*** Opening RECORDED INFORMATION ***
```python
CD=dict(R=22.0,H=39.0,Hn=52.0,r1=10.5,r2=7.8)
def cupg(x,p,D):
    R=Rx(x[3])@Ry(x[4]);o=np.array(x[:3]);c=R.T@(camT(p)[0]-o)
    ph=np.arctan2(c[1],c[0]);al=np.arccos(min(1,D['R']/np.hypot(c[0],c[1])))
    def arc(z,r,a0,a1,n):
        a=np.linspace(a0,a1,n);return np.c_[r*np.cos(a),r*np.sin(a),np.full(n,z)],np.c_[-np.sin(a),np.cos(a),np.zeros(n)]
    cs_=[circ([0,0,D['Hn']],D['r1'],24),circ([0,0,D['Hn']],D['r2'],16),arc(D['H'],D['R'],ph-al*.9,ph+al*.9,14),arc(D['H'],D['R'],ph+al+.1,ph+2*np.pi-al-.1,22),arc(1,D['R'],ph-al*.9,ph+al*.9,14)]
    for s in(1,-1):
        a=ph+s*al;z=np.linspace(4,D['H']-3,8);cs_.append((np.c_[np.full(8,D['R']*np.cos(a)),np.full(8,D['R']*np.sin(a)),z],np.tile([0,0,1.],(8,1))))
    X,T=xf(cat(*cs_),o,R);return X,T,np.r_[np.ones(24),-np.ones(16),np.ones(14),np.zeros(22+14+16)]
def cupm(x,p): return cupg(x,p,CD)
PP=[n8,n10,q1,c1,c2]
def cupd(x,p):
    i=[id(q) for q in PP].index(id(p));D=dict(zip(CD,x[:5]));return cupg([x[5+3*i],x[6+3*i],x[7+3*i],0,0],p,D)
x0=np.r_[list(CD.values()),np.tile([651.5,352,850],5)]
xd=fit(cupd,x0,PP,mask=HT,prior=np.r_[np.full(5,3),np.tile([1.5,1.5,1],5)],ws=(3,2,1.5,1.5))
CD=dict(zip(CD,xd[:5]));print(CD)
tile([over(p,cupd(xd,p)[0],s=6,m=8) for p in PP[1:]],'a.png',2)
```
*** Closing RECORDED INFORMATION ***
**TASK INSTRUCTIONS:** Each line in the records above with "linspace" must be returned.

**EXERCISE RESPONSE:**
        a=np.linspace(a0,a1,n);return np.c_[r*np.cos(a),r*np.sin(a),np.full(n,z)],np.c_[-np.sin(a),np.cos(a),np.zeros(n)]
        a=ph+s*al;z=np.linspace(4,D['H']-3,8);cs_.append((np.c_[np.full(8,D['R']*np.cos(a)),np.full(8,D['R']*np.sin(a)),z],np.tile([0,0,1.],(8,1))))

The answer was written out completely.